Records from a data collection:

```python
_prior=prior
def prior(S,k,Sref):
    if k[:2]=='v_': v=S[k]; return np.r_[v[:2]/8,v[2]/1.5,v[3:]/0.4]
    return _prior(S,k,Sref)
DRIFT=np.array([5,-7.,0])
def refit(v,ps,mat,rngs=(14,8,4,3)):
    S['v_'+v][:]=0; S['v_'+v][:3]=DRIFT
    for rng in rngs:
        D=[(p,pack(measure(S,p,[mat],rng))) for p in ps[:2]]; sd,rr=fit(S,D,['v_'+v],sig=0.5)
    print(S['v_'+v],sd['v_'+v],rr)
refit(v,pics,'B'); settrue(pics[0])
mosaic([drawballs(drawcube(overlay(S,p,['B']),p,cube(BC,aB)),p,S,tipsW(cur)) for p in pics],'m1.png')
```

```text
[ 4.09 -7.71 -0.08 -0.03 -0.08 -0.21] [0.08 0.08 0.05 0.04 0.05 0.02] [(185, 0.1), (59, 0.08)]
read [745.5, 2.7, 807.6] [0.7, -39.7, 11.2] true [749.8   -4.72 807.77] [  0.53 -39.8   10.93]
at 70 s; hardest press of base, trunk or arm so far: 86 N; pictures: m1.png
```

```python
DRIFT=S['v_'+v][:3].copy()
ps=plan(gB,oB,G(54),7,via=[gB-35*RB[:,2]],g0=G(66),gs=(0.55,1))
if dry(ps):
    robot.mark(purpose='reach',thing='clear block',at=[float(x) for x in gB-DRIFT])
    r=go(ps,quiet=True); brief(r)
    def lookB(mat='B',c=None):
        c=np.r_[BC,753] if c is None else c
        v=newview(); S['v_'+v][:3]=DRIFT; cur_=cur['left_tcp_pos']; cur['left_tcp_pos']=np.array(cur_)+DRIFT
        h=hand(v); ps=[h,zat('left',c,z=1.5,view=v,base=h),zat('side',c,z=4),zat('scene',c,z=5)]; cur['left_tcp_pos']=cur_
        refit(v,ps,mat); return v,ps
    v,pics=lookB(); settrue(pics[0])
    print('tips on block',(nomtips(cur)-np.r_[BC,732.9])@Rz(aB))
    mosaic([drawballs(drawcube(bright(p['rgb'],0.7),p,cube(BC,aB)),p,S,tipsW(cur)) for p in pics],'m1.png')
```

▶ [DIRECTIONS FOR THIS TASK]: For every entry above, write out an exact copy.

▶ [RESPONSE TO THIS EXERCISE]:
```python
_prior=prior
def prior(S,k,Sref):
    if k[:2]=='v_': v=S[k]; return np.r_[v[:2]/8,v[2]/1.5,v[3:]/0.4]
    return _prior(S,k,Sref)
DRIFT=np.array([5,-7.,0])
def refit(v,ps,mat,rngs=(14,8,4,3)):
    S['v_'+v][:]=0; S['v_'+v][:3]=DRIFT
    for rng in rngs:
        D=[(p,pack(measure(S,p,[mat],rng))) for p in ps[:2]]; sd,rr=fit(S,D,['v_'+v],sig=0.5)
    print(S['v_'+v],sd['v_'+v],rr)
refit(v,pics,'B'); settrue(pics[0])
mosaic([drawballs(drawcube(overlay(S,p,['B']),p,cube(BC,aB)),p,S,tipsW(cur)) for p in pics],'m1.png')
```

```text
[ 4.09 -7.71 -0.08 -0.03 -0.08 -0.21] [0.08 0.08 0.05 0.04 0.05 0.02] [(185, 0.1), (59, 0.08)]
read [745.5, 2.7, 807.6] [0.7, -39.7, 11.2] true [749.8   -4.72 807.77] [  0.53 -39.8   10.93]
at 70 s; hardest press of base, trunk or arm so far: 86 N; pictures: m1.png
```

```python
DRIFT=S['v_'+v][:3].copy()
ps=plan(gB,oB,G(54),7,via=[gB-35*RB[:,2]],g0=G(66),gs=(0.55,1))
if dry(ps):
    robot.mark(purpose='reach',thing='clear block',at=[float(x) for x in gB-DRIFT])
    r=go(ps,quiet=True); brief(r)
    def lookB(mat='B',c=None):
        c=np.r_[BC,753] if c is None else c
        v=newview(); S['v_'+v][:3]=DRIFT; cur_=cur['left_tcp_pos']; cur['left_tcp_pos']=np.array(cur_)+DRIFT
        h=hand(v); ps=[h,zat('left',c,z=1.5,view=v,base=h),zat('side',c,z=4),zat('scene',c,z=5)]; cur['left_tcp_pos']=cur_
        refit(v,ps,mat); return v,ps
    v,pics=lookB(); settrue(pics[0])
    print('tips on block',(nomtips(cur)-np.r_[BC,732.9])@Rz(aB))
    mosaic([drawballs(drawcube(bright(p['rgb'],0.7),p,cube(BC,aB)),p,S,tipsW(cur)) for p in pics],'m1.png')
```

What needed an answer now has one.